De Naples à Saint-Pétersbourg, un lien très fort unit une demi-douzaine de pays, Italie, Allemagne et Autriche, République tchèque, Pologne et Russie : la civilisation baroque. L’écrivain Dominique Fernandez a énoncé fort justement le concept de “croissant baroque” à propos de cette parure éclatante de monuments, de statues, et de tableaux qui recouvre l’Europe aux XVIIème et XVIIIème siècles, de Rome à Prague, de Venise à Vienne, telle un croissant géographique : territoire de la perle et de l’ange, de l’opéra et du gâteau, du putto moqueur et du squelette ricanant. Exubérance vitale et sentiment de la précarité, goût de la fête et terreur de la mort eurent pour interprètes Bernin et Mozart, Puget et Caravage, mais également tant d’artistes méconnus comme les sculpteurs et stucateurs tchèques ou les architectes de Bavière. Mais à vrai dire, aucun d’entre eux ne fut autant méconnu que les compositeurs qui donnèrent le plus juste souffle à ces extraordinaires décors baroques ; ces inventeurs de musiques “haleine des statuts”, selon la belle formule de Rainer Maria Rilke, qui eurent le génie de mettre en œuvre tous ces monuments en portant à un degré incomparable de perfection la musique de la polychoralité, admirable projection sonore du monde spirituel et imaginaire baroque. C’est cet univers sonore magique qu’entend restituer ce programme.

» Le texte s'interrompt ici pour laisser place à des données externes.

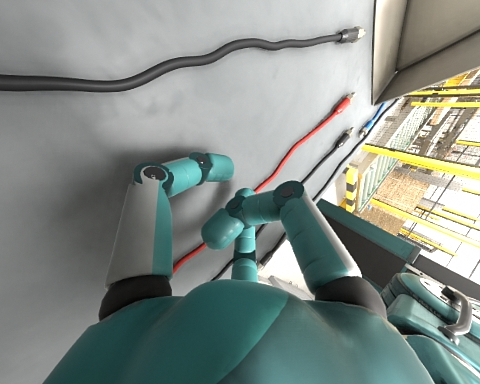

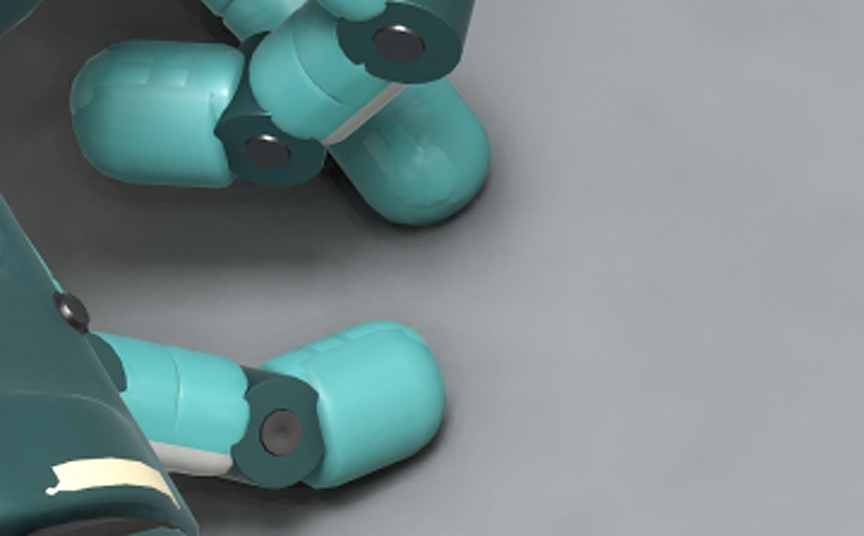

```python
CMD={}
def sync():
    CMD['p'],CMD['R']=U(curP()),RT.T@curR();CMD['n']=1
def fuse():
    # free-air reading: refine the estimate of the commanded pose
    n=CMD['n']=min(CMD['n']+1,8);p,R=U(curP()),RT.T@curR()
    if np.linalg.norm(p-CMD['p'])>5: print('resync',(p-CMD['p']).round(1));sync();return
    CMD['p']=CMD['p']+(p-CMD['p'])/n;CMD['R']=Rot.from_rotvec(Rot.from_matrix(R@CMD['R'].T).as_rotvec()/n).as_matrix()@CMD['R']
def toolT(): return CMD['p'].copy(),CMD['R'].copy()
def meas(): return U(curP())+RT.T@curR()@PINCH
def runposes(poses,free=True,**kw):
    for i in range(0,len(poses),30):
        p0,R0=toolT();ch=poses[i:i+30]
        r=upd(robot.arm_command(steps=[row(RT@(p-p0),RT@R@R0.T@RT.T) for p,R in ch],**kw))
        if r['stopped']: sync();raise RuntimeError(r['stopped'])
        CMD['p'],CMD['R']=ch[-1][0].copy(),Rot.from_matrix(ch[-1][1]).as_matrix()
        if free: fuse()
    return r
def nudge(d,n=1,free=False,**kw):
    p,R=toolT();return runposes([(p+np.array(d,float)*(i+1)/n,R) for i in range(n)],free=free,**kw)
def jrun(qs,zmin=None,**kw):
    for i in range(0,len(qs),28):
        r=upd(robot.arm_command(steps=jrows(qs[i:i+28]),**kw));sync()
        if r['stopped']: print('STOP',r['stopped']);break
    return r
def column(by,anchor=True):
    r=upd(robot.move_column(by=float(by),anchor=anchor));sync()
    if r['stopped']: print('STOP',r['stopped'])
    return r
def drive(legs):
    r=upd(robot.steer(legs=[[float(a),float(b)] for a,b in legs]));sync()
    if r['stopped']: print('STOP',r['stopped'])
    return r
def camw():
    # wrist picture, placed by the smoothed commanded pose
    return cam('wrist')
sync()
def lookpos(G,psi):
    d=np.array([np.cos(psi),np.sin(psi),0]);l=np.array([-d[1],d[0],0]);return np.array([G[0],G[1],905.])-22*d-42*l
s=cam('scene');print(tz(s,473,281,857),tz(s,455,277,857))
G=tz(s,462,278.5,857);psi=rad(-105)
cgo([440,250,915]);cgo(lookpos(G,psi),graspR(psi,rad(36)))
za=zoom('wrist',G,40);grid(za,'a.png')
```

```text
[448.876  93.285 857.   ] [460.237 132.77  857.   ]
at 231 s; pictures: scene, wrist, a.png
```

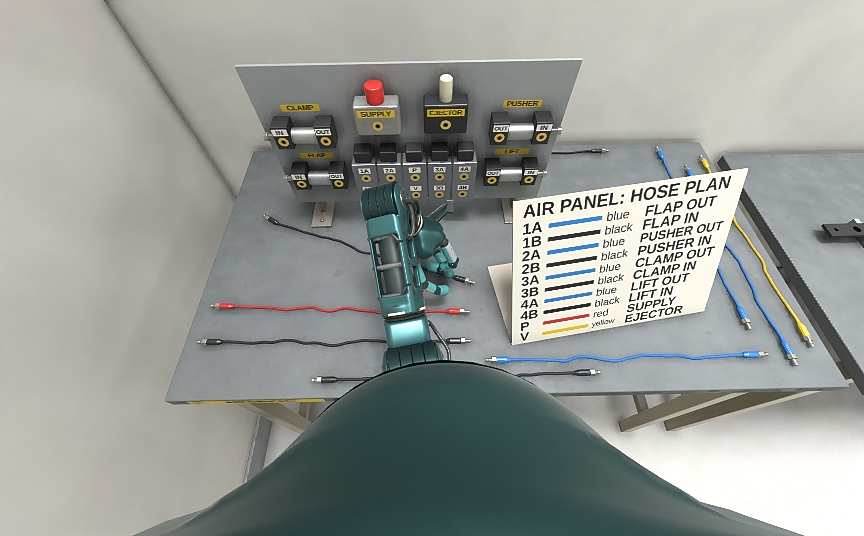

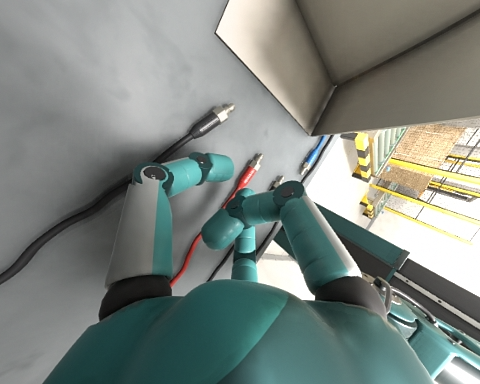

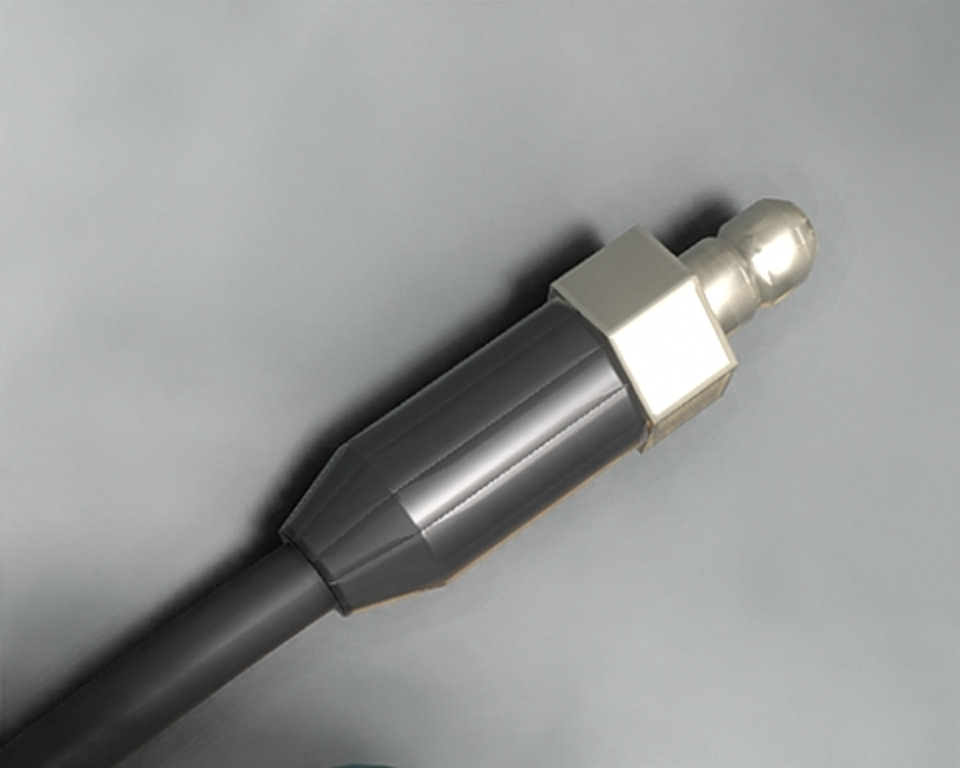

Principalement constitué d’œuvres venues de Pologne et d’Italie et conçu sur le modèle des fameuses “vespro della la Beata Virgine” de Claudio Monteverdi, il démontre bien toute la richesse du patrimoine musical européen. Dans ce “chant à la très Sainte Vierge”, dont nous fêtons cette année les 400 ans, Claudio Monteverdi montre sa maturité et nous propose un torrent de trouvailles et de nouvelles possibilités musicales qui influenceront pour un certain temps les compositeurs de l’Europe entière. Quoi de plus naturel donc que d’imaginer une rencontre musicale entre ce même Monteverdi et l’un des plus brillants compositeurs Polonais, Marcin Mielczewski?

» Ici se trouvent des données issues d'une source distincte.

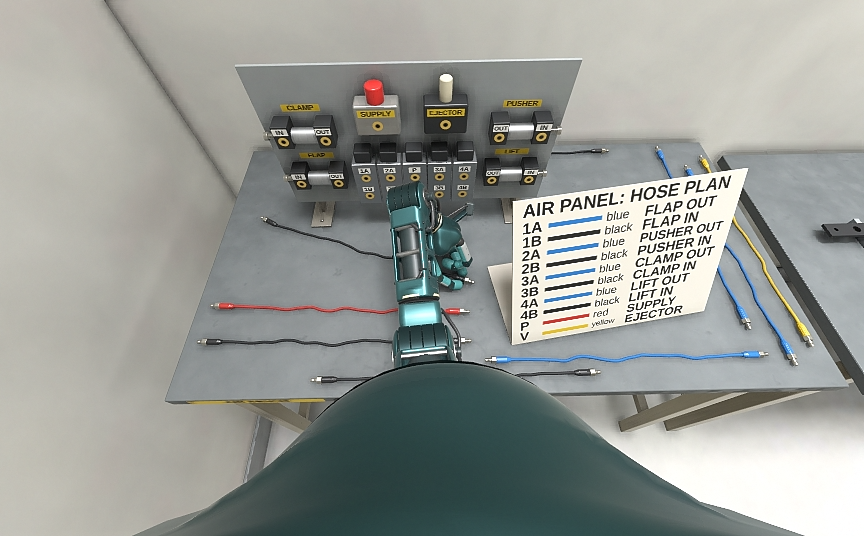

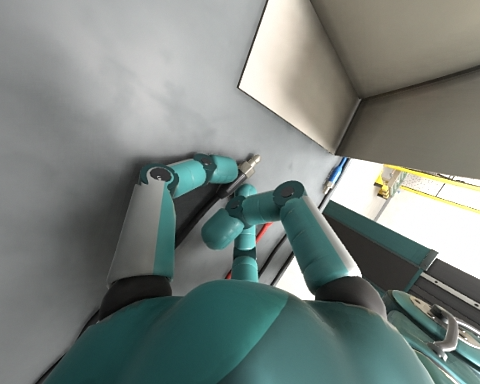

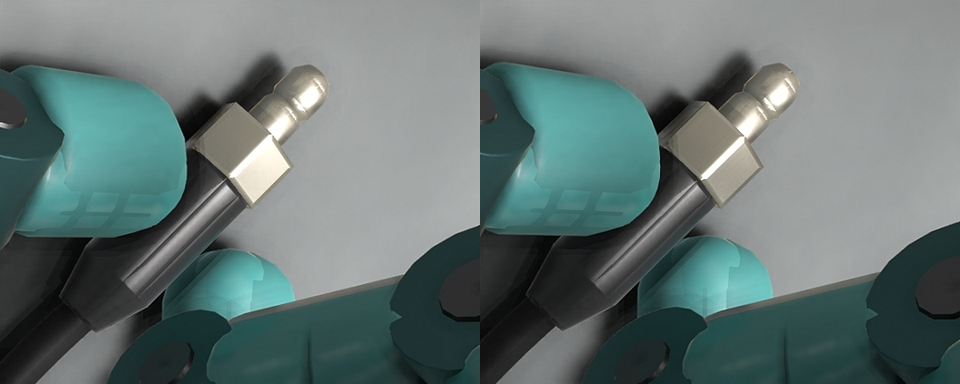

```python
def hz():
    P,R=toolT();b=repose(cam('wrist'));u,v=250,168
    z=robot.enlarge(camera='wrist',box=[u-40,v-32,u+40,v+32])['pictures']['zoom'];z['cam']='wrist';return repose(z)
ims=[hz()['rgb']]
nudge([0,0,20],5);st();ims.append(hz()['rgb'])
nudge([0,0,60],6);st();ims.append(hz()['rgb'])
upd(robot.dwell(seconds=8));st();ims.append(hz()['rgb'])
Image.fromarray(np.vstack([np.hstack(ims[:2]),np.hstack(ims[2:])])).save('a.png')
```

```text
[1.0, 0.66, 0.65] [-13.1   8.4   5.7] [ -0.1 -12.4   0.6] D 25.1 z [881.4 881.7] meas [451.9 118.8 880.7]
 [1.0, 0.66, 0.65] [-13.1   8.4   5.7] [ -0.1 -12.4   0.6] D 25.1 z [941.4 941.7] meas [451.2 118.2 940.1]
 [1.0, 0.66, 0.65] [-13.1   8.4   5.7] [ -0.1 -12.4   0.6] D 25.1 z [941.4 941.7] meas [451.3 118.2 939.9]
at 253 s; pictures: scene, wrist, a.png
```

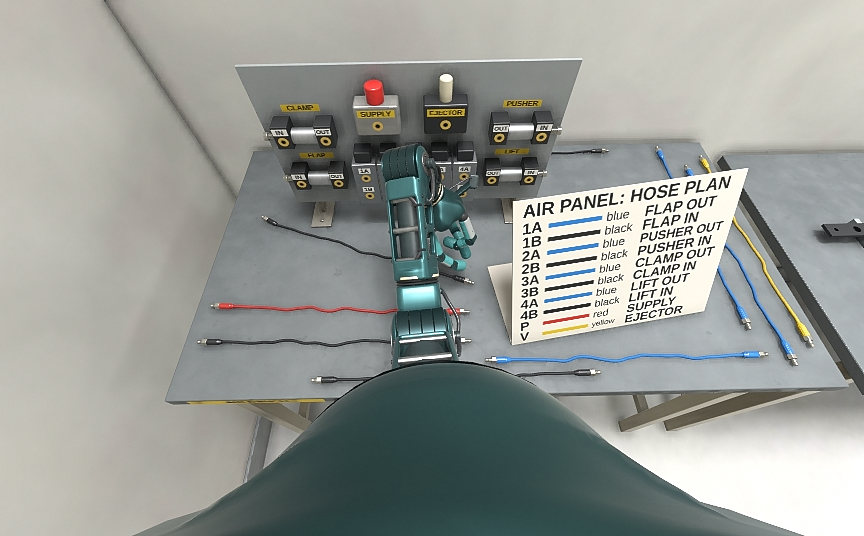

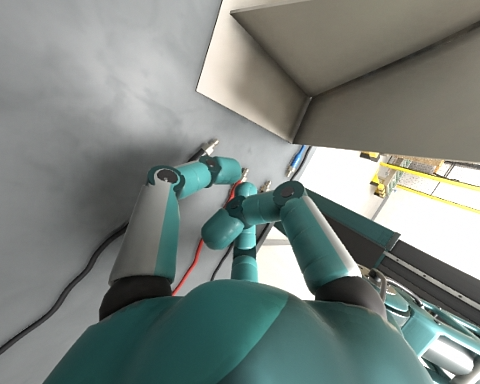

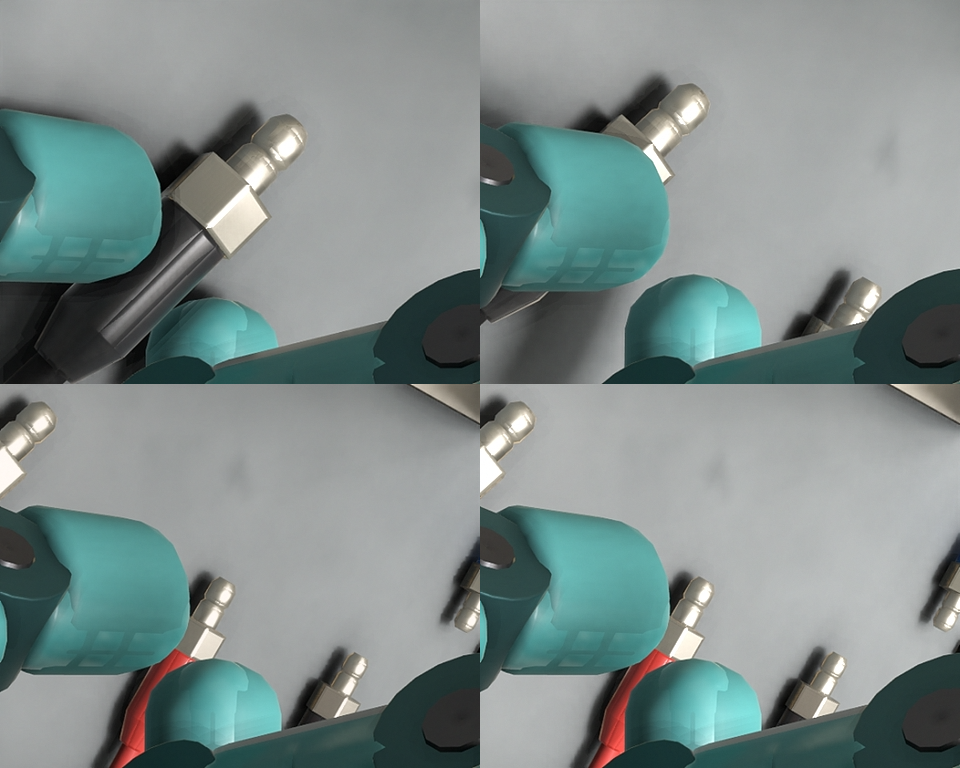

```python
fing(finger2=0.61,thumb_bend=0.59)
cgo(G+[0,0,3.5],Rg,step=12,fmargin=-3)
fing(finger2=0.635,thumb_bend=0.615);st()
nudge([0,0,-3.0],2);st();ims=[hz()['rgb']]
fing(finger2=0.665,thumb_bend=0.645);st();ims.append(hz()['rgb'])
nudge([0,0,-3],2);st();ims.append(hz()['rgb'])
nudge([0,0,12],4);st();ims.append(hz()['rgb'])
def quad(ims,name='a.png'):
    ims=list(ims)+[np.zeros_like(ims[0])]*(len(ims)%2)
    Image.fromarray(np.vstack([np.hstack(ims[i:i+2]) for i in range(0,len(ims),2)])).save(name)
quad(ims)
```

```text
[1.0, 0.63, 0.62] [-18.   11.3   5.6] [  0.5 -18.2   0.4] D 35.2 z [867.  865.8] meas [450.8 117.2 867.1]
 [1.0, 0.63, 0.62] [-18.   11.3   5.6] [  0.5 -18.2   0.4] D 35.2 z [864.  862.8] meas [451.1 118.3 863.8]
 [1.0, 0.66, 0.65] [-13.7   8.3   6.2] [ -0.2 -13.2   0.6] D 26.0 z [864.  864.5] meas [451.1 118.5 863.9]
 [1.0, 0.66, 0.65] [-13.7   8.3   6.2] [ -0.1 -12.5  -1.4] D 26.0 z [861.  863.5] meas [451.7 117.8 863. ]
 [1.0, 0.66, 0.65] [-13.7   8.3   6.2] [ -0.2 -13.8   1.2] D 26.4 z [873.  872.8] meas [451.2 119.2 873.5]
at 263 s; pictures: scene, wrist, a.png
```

Celui que l’on considère comme le Monteverdi polonais est l’un des compositeurs les plus connus de l’Europe de ce début du 17ème siècle. Ses œuvres sont largement diffusées et jouées, de Paris à la Russie en passant par le Danemark ou encore la Silésie,la Moravie et l’Ukraine, et ce plusieurs décennies après sa mort en 1651. Sa musique est grandiose, elle témoigne une véritable virtuosité dans le maniement des différents plans sonores de l’écriture polychorale : plus de 40 œuvres sacrées mêlant les voix et les instruments et mélangeant avec bonheur dans une même pièce prima et seconda pratica, petits et gros effectifs, le tout avec une inventivité musicale sans cesse renouvelée.